Milind P. Mahajan

Ultrahigh-resolution liquid crystal display with gray scale

An atomic force microscope was used to write planar alignment patterns on a polyimide-coated glass substrate. Paired with a substrate treated for homeotropic alignment, the resulting hybrid liquid crystal cell produced fixed gray scale images with pixel sizes of order 1 μm. The physics and efficacy of this architecture are compared to a cell having planar alignment at both substrates.

Correlation between rub-induced grooves in a polyimide-treated substrate and microstructure of rubbing fiber: An atomic force microscopy study

Rubbed polyimide surfaces, which are used for liquid crystal alignment, generally exhibit microscopic grooves which lie parallel to the rubbing direction. Using atomic force microscopy we examined both the grooves and the fibers that create the grooves. We find that for a wide range of rubbing strengths, the microstructure of the grooves, as determined by their radii of curvature, correlates well with the microscopic topography of the fibers. This result indicates that the rubbing-induced topography depends on not only the characteristic rubbing strength, but on the structure of the rubbing fiber as well.

History-dependent orientational order of rubbed polyimide for liquid-crystal alignment

A polyimide film that was spin coated onto a glass substrate was multiply rubbed along different directions and studied using ellipsometry and atomic force microscopy. The data show a minimum required rubbing strength for the onset of orientational order in the polyimide. When over rubbed along an axis perpendicular to the first rubbing direction, a smaller rubbing strength was required for the onset of order along this direction. This behavior indicates that the polyimide had been partially disentangled by the initial rubbing, needing only weaker rubbing to be reoriented by the second rubbing.

Liquid crystal bridges

The liquid crystalline material octylcyanobiphenyl was studied in the form of bridges spanning the space between two solid supports in an immiscible water bath.

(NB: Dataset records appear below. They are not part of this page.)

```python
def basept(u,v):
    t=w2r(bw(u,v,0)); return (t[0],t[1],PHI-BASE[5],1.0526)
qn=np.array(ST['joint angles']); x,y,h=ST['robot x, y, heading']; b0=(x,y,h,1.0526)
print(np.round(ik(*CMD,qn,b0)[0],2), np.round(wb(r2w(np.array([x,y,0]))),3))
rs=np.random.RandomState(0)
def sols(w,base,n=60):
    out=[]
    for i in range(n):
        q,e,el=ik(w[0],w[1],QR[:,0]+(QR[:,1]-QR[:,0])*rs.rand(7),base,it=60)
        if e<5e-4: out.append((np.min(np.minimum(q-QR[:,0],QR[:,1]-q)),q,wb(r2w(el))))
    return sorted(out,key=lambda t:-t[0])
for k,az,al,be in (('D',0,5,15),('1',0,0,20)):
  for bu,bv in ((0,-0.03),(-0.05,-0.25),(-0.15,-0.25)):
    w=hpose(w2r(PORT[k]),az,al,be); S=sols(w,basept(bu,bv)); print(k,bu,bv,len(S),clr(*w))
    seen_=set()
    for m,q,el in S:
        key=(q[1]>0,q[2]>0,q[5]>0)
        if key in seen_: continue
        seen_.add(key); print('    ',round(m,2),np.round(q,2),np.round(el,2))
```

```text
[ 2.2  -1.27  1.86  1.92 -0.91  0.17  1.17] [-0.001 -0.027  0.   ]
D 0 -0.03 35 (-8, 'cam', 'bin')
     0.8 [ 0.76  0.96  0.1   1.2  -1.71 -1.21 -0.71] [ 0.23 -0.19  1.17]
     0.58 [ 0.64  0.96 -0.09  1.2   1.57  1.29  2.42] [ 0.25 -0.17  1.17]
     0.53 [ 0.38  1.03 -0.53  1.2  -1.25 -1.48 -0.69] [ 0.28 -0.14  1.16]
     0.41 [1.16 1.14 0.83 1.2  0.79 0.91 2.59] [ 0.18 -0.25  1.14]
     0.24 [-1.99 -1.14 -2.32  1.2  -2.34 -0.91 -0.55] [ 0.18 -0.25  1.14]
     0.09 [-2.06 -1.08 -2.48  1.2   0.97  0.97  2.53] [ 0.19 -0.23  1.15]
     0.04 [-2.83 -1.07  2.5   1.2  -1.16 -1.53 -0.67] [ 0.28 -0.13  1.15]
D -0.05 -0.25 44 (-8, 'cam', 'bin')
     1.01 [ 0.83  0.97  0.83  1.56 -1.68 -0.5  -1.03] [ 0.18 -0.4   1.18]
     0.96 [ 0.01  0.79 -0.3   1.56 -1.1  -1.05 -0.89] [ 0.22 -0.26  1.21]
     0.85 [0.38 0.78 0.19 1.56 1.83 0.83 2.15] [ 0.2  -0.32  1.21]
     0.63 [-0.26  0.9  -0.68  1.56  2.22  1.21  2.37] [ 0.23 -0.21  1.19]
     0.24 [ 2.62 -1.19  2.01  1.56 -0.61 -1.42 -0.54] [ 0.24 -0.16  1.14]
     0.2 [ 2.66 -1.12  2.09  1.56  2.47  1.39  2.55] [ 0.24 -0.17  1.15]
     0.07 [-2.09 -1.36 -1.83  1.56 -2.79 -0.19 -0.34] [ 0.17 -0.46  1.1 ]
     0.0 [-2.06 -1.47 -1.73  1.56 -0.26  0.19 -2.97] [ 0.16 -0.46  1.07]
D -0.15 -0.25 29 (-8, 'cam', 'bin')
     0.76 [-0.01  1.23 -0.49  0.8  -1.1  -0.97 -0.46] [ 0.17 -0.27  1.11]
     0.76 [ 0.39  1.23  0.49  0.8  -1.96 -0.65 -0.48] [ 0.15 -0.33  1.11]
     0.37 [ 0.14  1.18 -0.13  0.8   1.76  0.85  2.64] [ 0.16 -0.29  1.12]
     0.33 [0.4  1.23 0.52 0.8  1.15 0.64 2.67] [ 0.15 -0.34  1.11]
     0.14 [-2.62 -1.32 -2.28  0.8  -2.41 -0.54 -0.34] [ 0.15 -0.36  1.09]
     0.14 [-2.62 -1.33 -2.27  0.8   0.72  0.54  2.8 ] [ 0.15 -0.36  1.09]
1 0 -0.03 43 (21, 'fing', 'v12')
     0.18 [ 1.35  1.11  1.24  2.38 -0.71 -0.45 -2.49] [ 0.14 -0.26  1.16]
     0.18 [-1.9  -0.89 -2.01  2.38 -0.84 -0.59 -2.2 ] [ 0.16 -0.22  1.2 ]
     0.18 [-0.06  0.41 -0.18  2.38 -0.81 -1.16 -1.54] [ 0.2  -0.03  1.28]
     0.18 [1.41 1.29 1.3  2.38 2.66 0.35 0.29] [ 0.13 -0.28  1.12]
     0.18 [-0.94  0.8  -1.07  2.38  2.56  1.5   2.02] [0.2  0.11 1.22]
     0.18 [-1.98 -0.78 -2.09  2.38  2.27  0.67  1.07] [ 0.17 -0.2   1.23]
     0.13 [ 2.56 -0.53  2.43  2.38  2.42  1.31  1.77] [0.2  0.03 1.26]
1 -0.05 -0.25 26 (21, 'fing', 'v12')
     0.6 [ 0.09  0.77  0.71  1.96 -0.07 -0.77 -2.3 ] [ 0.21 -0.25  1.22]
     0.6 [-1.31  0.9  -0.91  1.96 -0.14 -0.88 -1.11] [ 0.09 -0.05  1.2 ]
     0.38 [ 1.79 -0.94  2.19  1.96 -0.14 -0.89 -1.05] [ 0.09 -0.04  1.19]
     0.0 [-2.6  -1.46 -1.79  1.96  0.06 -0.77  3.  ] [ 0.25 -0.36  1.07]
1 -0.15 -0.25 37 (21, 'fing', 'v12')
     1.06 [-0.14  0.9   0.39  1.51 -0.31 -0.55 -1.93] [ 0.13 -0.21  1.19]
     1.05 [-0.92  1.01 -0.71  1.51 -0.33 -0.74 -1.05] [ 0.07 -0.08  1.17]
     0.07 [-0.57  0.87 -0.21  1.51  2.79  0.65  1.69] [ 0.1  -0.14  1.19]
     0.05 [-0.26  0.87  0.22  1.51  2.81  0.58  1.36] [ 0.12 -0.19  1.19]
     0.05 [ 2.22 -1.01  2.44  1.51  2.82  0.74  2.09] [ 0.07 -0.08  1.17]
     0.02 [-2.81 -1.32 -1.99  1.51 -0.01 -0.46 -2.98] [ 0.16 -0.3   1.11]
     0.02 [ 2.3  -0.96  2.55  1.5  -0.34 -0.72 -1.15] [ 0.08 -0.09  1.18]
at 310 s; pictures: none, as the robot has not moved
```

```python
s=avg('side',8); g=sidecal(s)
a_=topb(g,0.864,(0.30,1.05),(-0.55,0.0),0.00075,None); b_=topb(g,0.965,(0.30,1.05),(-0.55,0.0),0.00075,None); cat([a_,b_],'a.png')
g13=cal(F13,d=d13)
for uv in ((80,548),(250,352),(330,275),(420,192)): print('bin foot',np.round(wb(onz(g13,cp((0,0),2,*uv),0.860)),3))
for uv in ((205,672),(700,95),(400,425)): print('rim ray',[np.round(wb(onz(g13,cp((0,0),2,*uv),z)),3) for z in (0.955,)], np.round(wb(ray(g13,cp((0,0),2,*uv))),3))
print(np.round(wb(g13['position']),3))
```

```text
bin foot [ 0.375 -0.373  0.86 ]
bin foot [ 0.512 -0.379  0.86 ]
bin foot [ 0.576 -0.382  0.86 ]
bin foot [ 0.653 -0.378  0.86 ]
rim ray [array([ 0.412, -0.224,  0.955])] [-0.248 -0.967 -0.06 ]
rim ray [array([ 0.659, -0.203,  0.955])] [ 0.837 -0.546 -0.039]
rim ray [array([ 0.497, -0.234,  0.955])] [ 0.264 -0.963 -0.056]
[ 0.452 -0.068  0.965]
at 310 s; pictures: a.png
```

In the nematic phase the bridge collapses above a certain length-to-diameter ratio, consistent with the behaviour of ordinary Newtonian liquid bridges. The smectic A phase, however, exhibited the formation of very long, stable columns as a consequence of its non-Newtonian behaviour.

Paramagnetic liquid bridge in a gravity-compensating magnetic field

Magnetic levitation was used to stabilize cylindrical columns of a paramagnetic liquid in air between two solid supports. The maximum achievable length to diameter ratio Rmax was ∼(3.10±0.07), very close to the Rayleigh–Plateau limit of π. For smaller R, the stability of the column was measured as a function of the Bond number, which could be continuously varied by adjusting the strength of the magnetic field.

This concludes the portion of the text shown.